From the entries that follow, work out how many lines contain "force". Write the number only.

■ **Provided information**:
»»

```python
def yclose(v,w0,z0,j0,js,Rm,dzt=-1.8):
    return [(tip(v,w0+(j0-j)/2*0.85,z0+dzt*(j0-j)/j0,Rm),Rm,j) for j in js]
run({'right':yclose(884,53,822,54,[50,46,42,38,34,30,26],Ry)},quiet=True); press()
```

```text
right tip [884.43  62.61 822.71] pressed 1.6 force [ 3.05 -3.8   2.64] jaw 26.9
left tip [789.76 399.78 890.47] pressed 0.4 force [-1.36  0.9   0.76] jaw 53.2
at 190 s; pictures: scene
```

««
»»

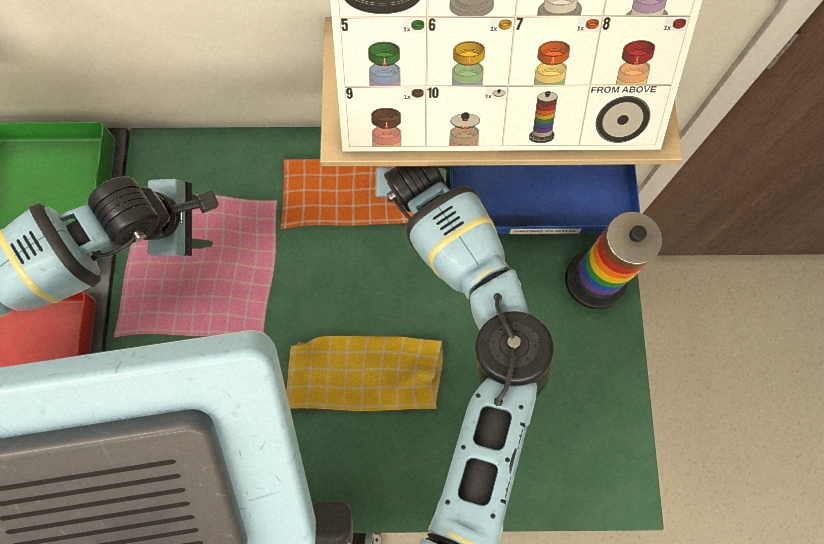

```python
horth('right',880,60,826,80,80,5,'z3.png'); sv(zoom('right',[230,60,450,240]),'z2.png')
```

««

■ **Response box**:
2